Out-Law / Your Daily Need-To-Know

Out-Law Analysis 3 min. read

Questions for loan market to answer on 'cost of funds' fallbacks as LIBOR replacement


LIBOR, a widely used benchmark for setting loan interest rates, is expected to be discontinued by 2022. Lenders may be considering relying on any 'cost of funds' fallback included in their documents to calculate interest from this time.

These fallbacks allow a lender to calculate interest based on the cost to it of funding the loan. Lending documents typically do not provide guidance on how cost of funds should be calculated, injecting a level of uncertainty and therefore risk of challenge where lenders seek to rely on it.

The Courts have interpreted 'cost of funds' provisions in various contexts, but the provisions can still be interpreted in different ways. It is therefore instructive to apply English law principles of contractual interpretation and ask what a reasonable person would have understood the parties to have meant.

For 'cost of funds' the answer to this may have changed over time. Historically, lenders funded their LIBOR lending activity to a greater extent through the London interbank loan market. So a reasonable person might have the understood that the cost of funds fallback referred to the cost to the lender of borrowing the funds on a matched funding basis on the London interbank market.

However, the proportion of funding provided by non-bank lenders, which may not fund themselves at all on the interbank market, has increased, and in general the volumes of loans funded through the London interbank market has decreased.
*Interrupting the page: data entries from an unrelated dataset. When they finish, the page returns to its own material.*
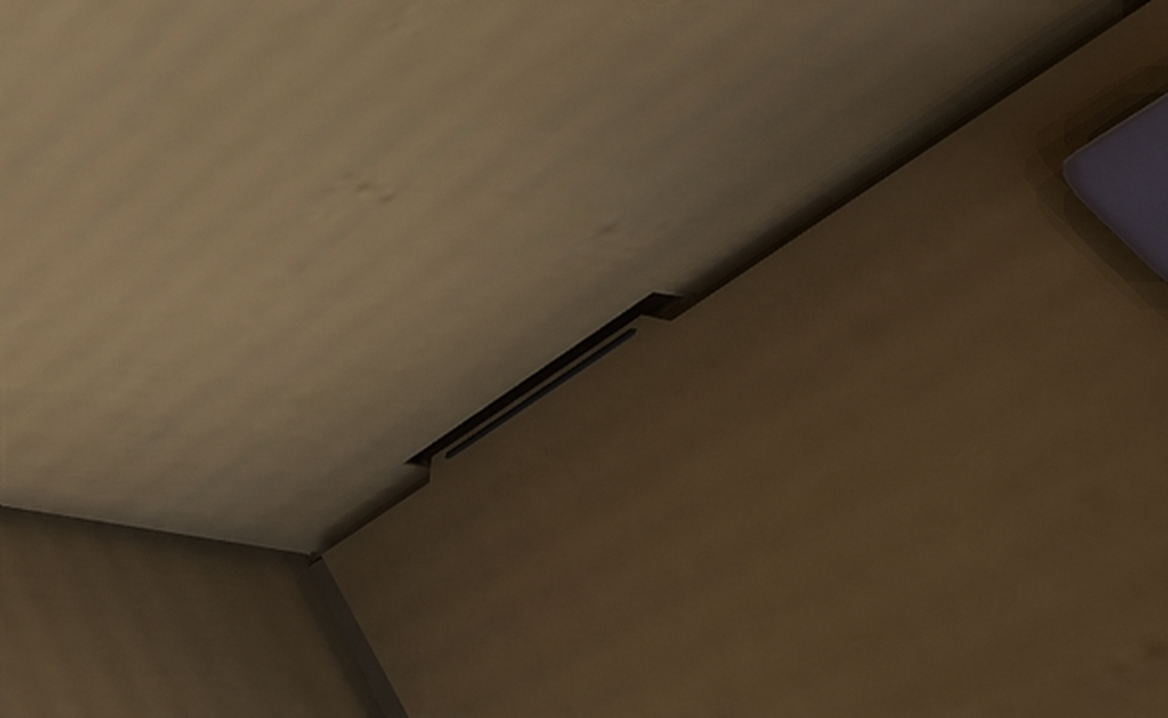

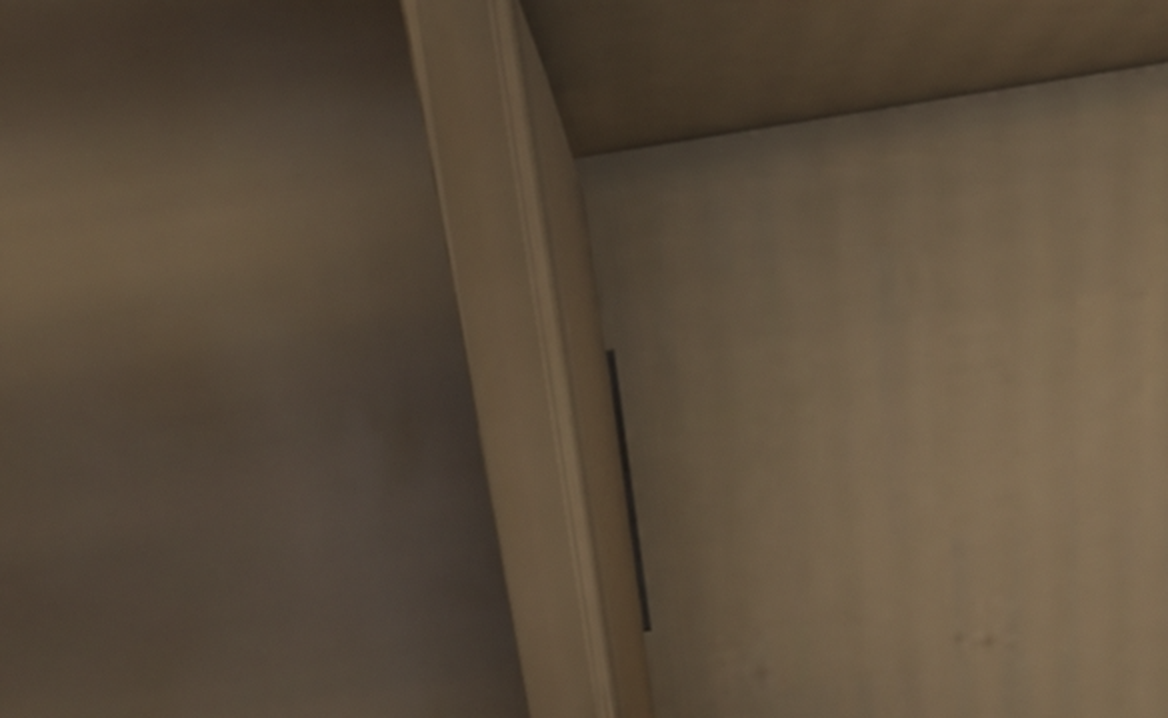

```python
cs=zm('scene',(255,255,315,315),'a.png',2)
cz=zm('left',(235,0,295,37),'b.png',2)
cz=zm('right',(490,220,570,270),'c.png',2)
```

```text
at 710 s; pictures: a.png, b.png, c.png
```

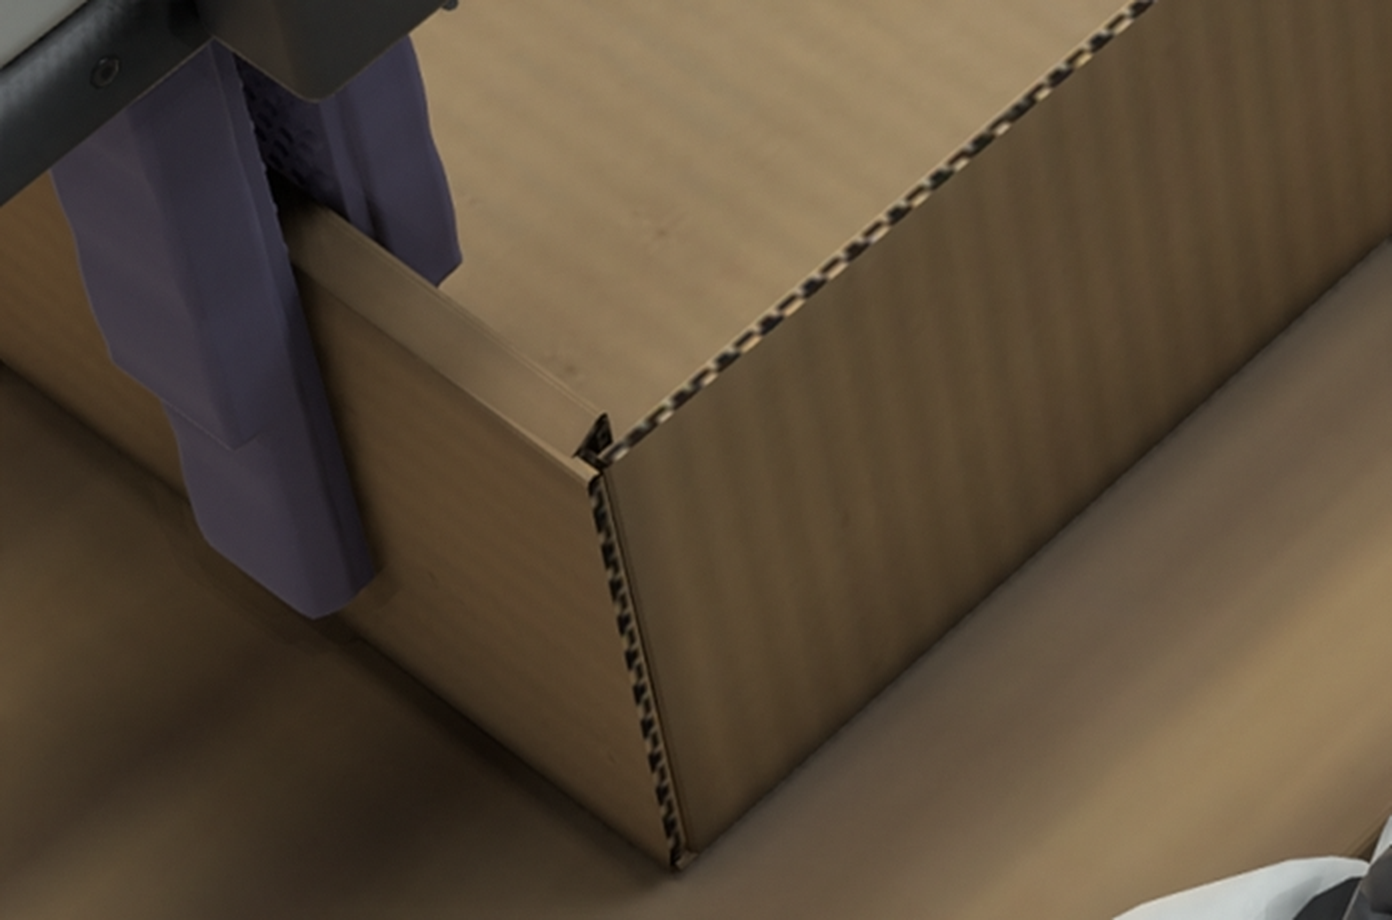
Add to this the expected discontinuation of LIBOR and the context seems to demand a broader interpretation of the 'cost of funds' fallback.

Three ways it could be defined are:

  • the cost to the lender of funding the relevant amount by borrowing the relevant amount, whether actually or hypothetically;
  • the average cost to the lender of funding all its assets by whatever means, including equity; and/or
  • the cost to the lender of carrying an asset on its balance sheet, taking into account the impact on its equity capital in light of the nature and riskiness of that asset.
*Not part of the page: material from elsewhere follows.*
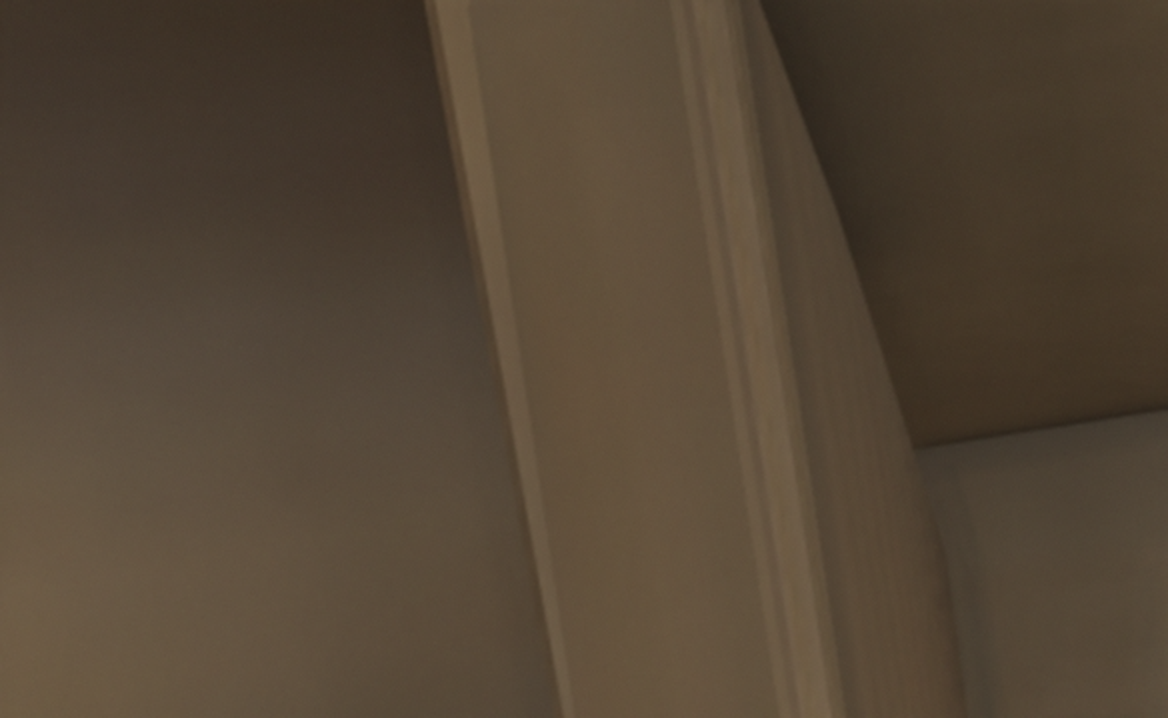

Which of these are likely to be what the reasonable person understood the 'cost of funds' fallback to mean?

The carrying cost of an asset (the third option) seems to depart from the philosophy which underpins loan market pricing. Instead of calculating interest by reference to the cost to the bank of funding the loan plus a margin, this methodology requires an assessment of how costly it is to the bank to hold the asset, a cost the lender arguably should have compensated itself for by the margin it charges.
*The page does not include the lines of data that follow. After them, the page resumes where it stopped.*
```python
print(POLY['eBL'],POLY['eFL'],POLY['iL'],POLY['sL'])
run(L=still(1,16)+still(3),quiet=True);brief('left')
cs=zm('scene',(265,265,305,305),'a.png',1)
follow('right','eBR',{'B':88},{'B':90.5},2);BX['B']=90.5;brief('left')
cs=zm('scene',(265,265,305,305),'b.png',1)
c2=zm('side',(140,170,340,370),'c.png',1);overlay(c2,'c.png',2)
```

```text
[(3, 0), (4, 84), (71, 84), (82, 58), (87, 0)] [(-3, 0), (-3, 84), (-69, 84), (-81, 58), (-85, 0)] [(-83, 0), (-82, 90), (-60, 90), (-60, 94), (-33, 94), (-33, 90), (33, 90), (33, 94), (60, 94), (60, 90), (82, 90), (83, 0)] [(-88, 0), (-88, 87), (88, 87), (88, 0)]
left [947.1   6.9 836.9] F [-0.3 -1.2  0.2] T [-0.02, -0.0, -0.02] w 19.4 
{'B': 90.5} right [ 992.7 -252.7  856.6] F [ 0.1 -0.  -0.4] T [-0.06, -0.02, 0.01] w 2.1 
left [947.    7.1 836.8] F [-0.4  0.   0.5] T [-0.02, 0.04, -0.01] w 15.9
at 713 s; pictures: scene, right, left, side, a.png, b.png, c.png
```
The actual cost to the lender of borrowing the relevant amount, whether on the London interbank market, the capital markets or elsewhere, is perhaps the most straightforward construction. But this suffers from the practical challenge that not all lenders fund their activity wholly or partially by borrowing, and to the extent they do, such a methodology may require isolating which borrowing transactions relate to which funding activity.

The average cost to the lender of funding the loan taking into account all its funding sources has the benefit of being empirically calculable, but suffers from disclosure of what might be considered commercially sensitive information, and use of resource in calculating, and possible compounding, a rate that may vary from day to day and communicating that to administrative parties and borrowers. Leaving aside what might be considered the borrower's understanding of a cost of funds provision, a lender might well claim that this would not have been a reasonable person's understanding of the provision.

This then leaves the hypothetical cost to the lender of borrowing the loan. Where cost of funds fallback provisions do not specifically provide for a calculation based on a hypothetical transaction – meaning what the cost to the lender would have been if it had, for example, funded the loan through borrowing - arguably the fallback requires an actual transaction undertaken by the lender.

Such a construction could be seen as unduly narrow – where lenders are not financing their lending on the London interbank market, the use of LIBOR in contracts is already a notional exercise. It might therefore be possible to argue that a cost of funds fallback calculation could also refer to a hypothetical transaction, and that such an interpretation might be the conclusion that the reasonable person could reach.

These are some of the considerations that lenders will need to consider before relying on any 'cost of funds' fallbacks in their lending documents.